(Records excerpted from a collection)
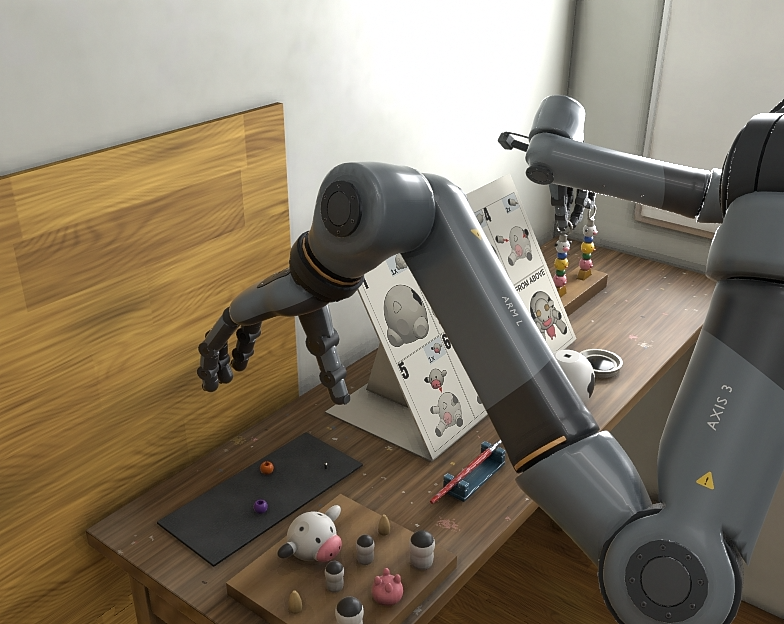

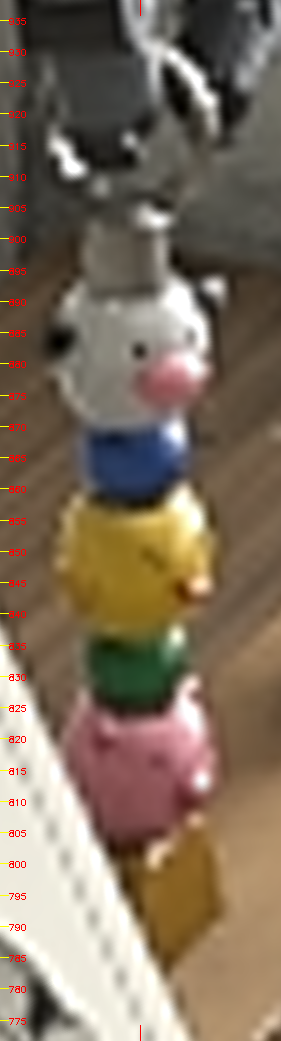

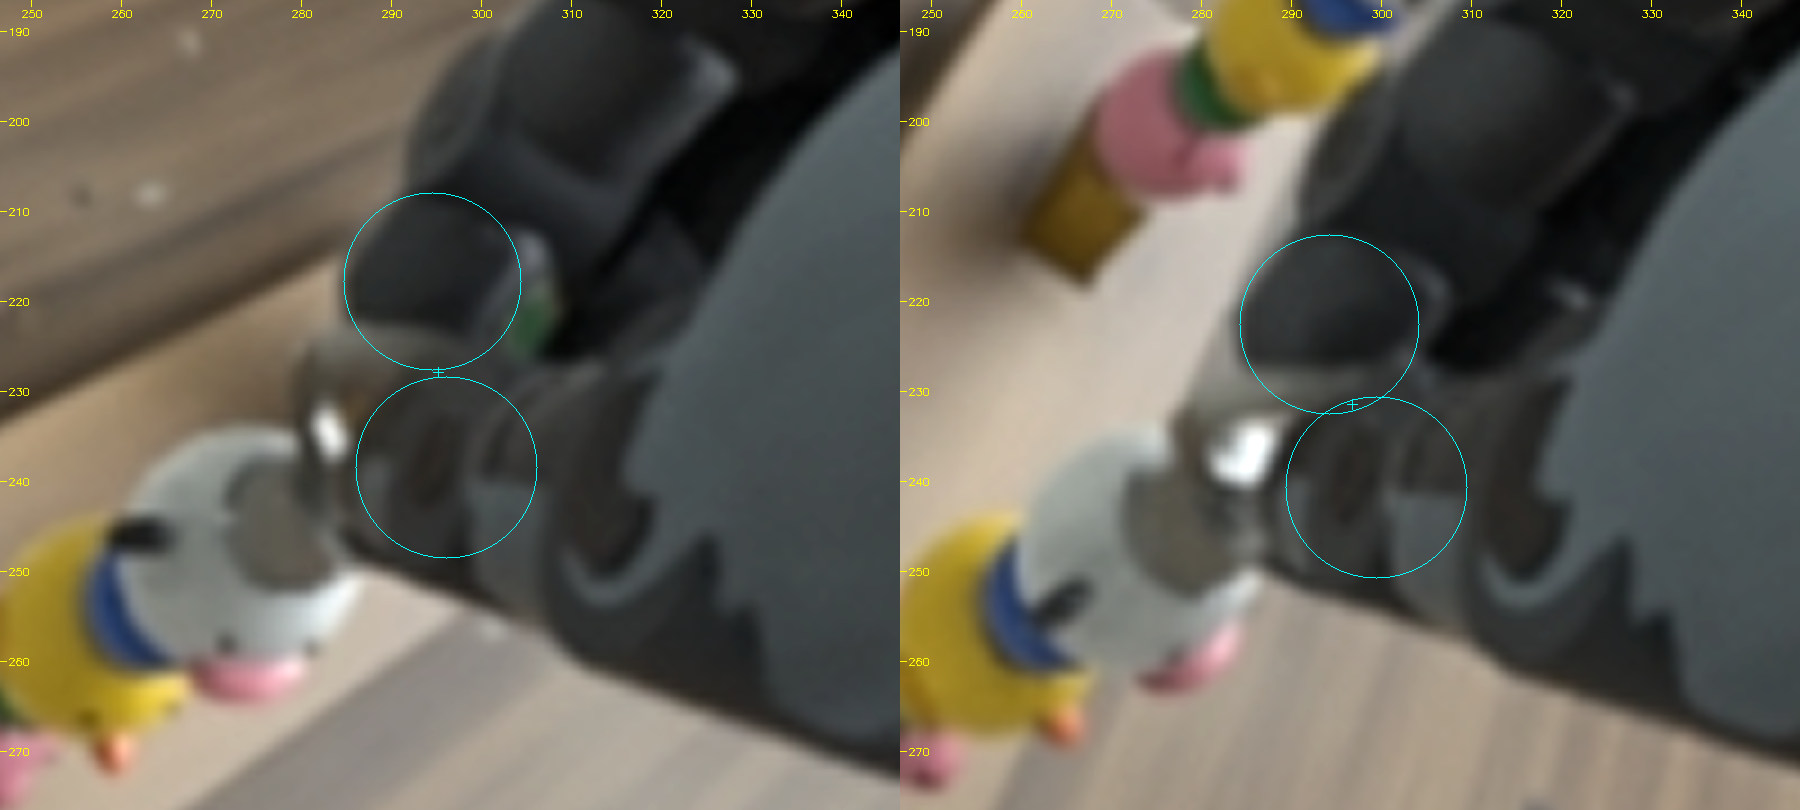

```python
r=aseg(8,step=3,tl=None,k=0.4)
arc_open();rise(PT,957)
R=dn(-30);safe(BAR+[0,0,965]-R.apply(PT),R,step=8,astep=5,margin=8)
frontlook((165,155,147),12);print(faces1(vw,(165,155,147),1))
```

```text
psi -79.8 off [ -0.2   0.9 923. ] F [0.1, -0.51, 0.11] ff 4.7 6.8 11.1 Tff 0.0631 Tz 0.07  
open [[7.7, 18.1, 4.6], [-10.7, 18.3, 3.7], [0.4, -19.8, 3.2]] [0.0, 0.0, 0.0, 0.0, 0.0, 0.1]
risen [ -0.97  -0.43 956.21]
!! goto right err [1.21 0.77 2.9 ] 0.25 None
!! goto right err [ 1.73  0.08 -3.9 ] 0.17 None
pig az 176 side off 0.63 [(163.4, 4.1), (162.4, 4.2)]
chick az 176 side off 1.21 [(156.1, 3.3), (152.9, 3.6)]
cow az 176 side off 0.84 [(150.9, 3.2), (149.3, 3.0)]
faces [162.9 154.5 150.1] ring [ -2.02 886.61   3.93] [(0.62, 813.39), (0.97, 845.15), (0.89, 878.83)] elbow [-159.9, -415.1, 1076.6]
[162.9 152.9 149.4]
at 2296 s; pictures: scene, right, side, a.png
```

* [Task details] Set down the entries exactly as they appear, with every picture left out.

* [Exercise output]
```python
r=aseg(8,step=3,tl=None,k=0.4)
arc_open();rise(PT,957)
R=dn(-30);safe(BAR+[0,0,965]-R.apply(PT),R,step=8,astep=5,margin=8)
frontlook((165,155,147),12);print(faces1(vw,(165,155,147),1))
```

```text
psi -79.8 off [ -0.2   0.9 923. ] F [0.1, -0.51, 0.11] ff 4.7 6.8 11.1 Tff 0.0631 Tz 0.07  
open [[7.7, 18.1, 4.6], [-10.7, 18.3, 3.7], [0.4, -19.8, 3.2]] [0.0, 0.0, 0.0, 0.0, 0.0, 0.1]
risen [ -0.97  -0.43 956.21]
!! goto right err [1.21 0.77 2.9 ] 0.25 None
!! goto right err [ 1.73  0.08 -3.9 ] 0.17 None
pig az 176 side off 0.63 [(163.4, 4.1), (162.4, 4.2)]
chick az 176 side off 1.21 [(156.1, 3.3), (152.9, 3.6)]
cow az 176 side off 0.84 [(150.9, 3.2), (149.3, 3.0)]
faces [162.9 154.5 150.1] ring [ -2.02 886.61   3.93] [(0.62, 813.39), (0.97, 845.15), (0.89, 878.83)] elbow [-159.9, -415.1, 1076.6]
[162.9 152.9 149.4]
at 2296 s; pictures: scene, right, side, a.png
```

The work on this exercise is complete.